As for styrofoam cups....the intensity of an electromagnetic wave falls off
in a cubic [3rd power] manner relative to distance and the reflected wave
similarly diminishes but the part reflected is only that portion perfectly
perpendicular to the antenae...as it dips and turns on a weaving mast even
less of it is oriented in a 'perfect' manner. The intensity of the emmitted
electromagnetic field recieived by the antenna is so small it is a marvel
that modern electronics can even discriminate it from the background noise.
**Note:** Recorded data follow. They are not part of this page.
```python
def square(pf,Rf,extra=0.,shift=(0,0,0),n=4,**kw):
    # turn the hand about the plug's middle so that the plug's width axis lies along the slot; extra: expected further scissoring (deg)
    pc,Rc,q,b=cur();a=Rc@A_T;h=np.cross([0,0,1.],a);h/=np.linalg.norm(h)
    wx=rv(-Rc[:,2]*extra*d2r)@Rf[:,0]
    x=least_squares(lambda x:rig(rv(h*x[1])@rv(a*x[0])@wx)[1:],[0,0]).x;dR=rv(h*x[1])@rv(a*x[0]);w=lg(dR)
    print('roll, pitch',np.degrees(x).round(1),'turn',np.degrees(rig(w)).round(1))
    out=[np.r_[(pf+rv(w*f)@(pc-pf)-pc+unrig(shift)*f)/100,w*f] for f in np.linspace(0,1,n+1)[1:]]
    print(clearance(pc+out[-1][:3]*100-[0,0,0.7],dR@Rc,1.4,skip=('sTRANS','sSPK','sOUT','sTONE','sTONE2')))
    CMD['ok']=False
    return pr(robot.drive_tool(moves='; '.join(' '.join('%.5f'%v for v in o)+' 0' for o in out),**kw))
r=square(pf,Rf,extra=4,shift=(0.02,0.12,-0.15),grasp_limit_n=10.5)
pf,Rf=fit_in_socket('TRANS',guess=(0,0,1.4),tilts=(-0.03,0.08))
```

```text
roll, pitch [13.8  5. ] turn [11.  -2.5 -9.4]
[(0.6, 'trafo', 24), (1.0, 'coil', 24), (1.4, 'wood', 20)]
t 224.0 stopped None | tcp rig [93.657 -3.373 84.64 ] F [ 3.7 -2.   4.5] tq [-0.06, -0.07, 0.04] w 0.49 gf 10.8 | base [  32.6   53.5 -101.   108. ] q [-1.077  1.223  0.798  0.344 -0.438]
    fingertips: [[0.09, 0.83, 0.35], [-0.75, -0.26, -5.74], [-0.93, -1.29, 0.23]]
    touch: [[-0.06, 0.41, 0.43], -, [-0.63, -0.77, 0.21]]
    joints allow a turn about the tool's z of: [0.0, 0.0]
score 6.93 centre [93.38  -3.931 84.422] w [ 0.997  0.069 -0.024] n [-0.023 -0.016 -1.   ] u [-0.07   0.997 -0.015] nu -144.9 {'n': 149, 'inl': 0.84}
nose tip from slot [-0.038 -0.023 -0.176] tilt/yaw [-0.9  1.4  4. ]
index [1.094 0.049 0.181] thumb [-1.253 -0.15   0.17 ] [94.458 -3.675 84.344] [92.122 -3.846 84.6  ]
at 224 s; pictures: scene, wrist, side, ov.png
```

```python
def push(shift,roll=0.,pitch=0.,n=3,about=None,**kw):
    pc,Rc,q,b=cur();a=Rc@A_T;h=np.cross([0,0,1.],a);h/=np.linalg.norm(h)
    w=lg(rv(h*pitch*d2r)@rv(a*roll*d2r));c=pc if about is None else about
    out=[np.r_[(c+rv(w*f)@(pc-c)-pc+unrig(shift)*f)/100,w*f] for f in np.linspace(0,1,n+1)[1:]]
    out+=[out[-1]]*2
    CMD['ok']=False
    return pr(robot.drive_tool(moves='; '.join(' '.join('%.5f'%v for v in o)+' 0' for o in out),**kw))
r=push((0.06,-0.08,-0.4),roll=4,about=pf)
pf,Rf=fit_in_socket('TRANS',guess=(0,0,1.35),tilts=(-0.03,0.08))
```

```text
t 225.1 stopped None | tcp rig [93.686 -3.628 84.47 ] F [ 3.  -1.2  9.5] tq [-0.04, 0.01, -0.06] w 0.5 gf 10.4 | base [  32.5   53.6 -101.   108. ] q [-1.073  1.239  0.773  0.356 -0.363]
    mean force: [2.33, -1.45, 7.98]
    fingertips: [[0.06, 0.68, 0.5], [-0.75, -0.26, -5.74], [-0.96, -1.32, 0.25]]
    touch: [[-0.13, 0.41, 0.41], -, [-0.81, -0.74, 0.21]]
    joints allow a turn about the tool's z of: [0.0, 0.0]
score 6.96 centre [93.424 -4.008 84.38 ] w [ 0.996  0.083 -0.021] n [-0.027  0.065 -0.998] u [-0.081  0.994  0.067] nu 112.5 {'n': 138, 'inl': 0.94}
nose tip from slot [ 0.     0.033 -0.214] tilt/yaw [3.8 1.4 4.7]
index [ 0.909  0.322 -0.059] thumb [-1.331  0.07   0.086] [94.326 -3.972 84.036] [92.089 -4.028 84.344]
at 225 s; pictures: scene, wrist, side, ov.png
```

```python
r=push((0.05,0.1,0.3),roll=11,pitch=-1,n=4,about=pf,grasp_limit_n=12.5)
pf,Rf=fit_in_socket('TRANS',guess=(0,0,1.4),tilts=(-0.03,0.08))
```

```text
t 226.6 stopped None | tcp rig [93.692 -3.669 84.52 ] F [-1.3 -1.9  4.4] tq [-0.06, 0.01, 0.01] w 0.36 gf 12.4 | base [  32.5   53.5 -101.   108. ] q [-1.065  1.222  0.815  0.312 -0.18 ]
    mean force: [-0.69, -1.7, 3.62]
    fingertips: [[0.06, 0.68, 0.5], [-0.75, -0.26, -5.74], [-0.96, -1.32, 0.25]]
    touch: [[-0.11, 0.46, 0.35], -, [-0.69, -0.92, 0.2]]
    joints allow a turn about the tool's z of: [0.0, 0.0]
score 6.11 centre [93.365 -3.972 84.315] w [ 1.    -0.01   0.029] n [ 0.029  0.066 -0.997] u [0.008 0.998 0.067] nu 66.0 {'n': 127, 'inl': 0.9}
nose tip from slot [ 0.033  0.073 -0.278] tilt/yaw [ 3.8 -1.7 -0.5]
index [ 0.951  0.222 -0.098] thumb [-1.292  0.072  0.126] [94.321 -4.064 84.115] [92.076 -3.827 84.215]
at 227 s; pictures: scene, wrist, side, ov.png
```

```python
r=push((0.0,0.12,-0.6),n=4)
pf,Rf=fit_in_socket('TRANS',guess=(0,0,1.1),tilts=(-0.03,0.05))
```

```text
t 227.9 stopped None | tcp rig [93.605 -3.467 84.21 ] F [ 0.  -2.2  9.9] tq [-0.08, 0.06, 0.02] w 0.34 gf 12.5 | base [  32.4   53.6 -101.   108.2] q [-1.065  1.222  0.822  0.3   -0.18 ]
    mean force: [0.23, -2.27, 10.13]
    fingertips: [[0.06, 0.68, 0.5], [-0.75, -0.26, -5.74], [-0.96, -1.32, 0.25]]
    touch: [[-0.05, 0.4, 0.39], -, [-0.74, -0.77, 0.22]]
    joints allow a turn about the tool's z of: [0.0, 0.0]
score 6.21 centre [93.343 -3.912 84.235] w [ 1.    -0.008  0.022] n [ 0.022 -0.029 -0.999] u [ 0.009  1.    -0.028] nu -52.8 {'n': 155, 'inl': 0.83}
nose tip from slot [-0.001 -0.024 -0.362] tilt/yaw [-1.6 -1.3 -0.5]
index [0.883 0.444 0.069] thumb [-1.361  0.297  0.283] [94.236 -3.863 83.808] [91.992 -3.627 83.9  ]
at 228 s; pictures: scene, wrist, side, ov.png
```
Now the clincher....what portion on the emitted signal would a round
styrofoam cup reflect from half amile away? hint, styrofoam is not a
reflector of electromagnetic energy..is it an insulator and absorbs
microwave energy. the only reflection would be from moisture in a thin
lhorizontal line...perpendicular to the antena and the relfected signal is
likely a billionth of the emmitted signal at best. Granted there are
galenium arsenide semiconductor equiped ultra low noise receivers that could
discriminate that SNR but at a few thousand dollars in the hands of a
relatively untrained operator the pleasure boat operators radar.....it makes
for good bench racing stories but little more. AND...if you really are
detecting the water on a birds wings i suggest you tune and adjust the radar
to pick up and discriminate larger targets...else they will be lost in the
clutter
In the process of ruining a 'story' i hope to have saved someones life by
stimulating you to really learn what a radar can and can't do...repeatably.
Quod erat...you know the rest of the story.
rick

"DSK" wrote in message
...
No, and neither will the radar scanner at 55 ft as some suggest to get
long range. Boston Whalers with little metal are hard to detect.





Wayne.B wrote:
We have no problem picking up small boats with the scanner at 24 ft.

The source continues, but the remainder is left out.